Il Ponte entra nel gruppo francese col vessillo dell’Arte moderna e contemporanea, il settore di punta, che si porta dietro un fatturato complessivo di oltre 11,6 milioni di euro. Ciliegina sulla torta un Concetto spaziale, Attese del ’66 di Lucio Fontana, venduto a 640 mila euro.
Lucio Fontana, “Concetto spaziale, Attese”, 1966, idropittura su tela, azzurro, cm 47×38. Venduto a 640 mila euro
Miglior galleria italiana: Mattia De Luca. Oltre la crescita esponenziale della sua galleria negli ultimi anni, Mattia De Luca è riuscito a portare una delle mostre più belle di tutto l’anno solare di New York, cristallizzandone il tempo. “Giorgio Morandi-Time suspended II” è il titolo dell’antologica di 70 opere, andata in scena questo autunno, curata da Marilena Pasquali, fondatrice del Museo Morandi di Bologna e del Centro Studi Giorgio Morandi, che coniuga l’amore per la ricerca di De Luca -“Morandi è l’artista che mi ha avvicinato all’arte. Fui folgorato da una “Natura morta” della collezione Giovanardi” New York») con la sua ricerca perenne di qualità espositiva. Bastava vedere dov’era sita l’esposizione americana: gli eleganti ambienti di una palazzina ottocentesca all’East 63rd Street della Fifth Avenue.
Miglior artista contemporaneo italiano: Diego Marcon, Nicola Samorì, Giulia Cenci, Marcello Maloberti. Se per Samorì, Marcon e Cenci questi ultimi anni sono stati quelli della consacrazione nazionale e internazionale (e non possiamo esimerci nel non citarli), una menzione speciale va a Maloberti. Il PAC di Milano non è di certo il più bel museo d’Italia, anzi, eppure le installazioni che compongono “Metal Panic”, dell’artista di Codogno, non rappresentano solo lo stillicidio dell’immaginario logoro della “capitale economica d’Italia”, Milano, ma finalmente piegano l’architettura di Gardella al lirismo acido che l’artista porta in scena. Un panorama post-urbano – dove l’estetica “cantierale”, sacchi di sabbia e strutture segnaletiche provvisorie, sono i perni sui quali si mostra in forma splendidamente autoriale l’abisso “dell’Italia del nostro tempo”.

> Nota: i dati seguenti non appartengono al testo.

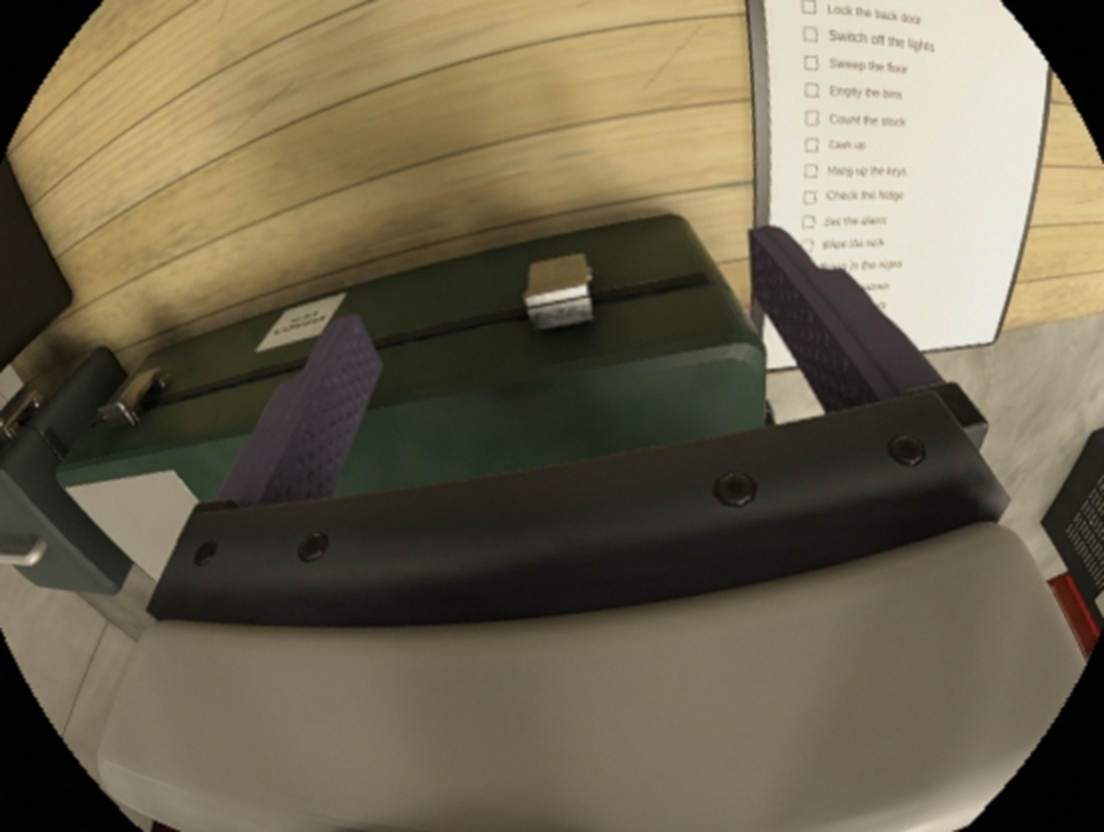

L’installazione di Lorenzo Marini alla GNAM
Migliore mostra italiana: Salvo alla Pinacoteca Agnelli e Il tempo del Futurismo, GNAMC, Roma. Discutibile per il fatto del Movimento creato da Marinetti essersi fatto portavoce di echi fascisti? Può darsi. Ma davvero dobbiamo indagare un’avanguardia storica, vecchia di cent’anni, attraverso la sua “biografia”? Opportuno sarebbe imparare a scindere le vampate contemporanee dai corpi inerti della storia dell’arte. E allora godiamoci questa infornata di sale meravigliose che attraversano un trentennio rovente e ci propongono opere rare e dialoghi a dir poco scenografici, come avviene in coda alla mostra, con Pino Pascali e Pietro Dorazio. E poi, per una volta, un po’ di orgoglio nazionale! Allo stesso modo divisiva la mostra di punta del novembre torinese, il mese di Artissima: Salvo. Arrivare in tempo, la più grande mai dedicata al pittore. Il pubblico, di critici e meno critici, è da tempo teso tra il fascino dei suoi notturni urbani e la nostalgia per la ricerca poverista dei primi approcci, più concettuale e impegnata. L’esposizione alla Pinacoteca Agnelli sorride ai primi, che fino a maggio 2025 hanno l’occasione unica di immergersi nella Torino lisergica di Salvo come mai prima d’ora. Tantissima pittura, allestita tematicamente, con guizzi azzeccatissimi negli accostamenti e nel ritmo cromatico. La curatela è ambiziosa e leggera, stratifica l’esperienza con suggestioni biografiche e letterarie che danno un taglio quasi romanzesco al percorso espositivo. Banale, semplice, ripetitivo? Può esser tutto, ma dopo il successo sul mercato internazionale è arrivata anche una mostra di punta in una realtà italiana. Gli scettici chiederanno ora un grande progetto estero. E fanno bene ad aspettarselo.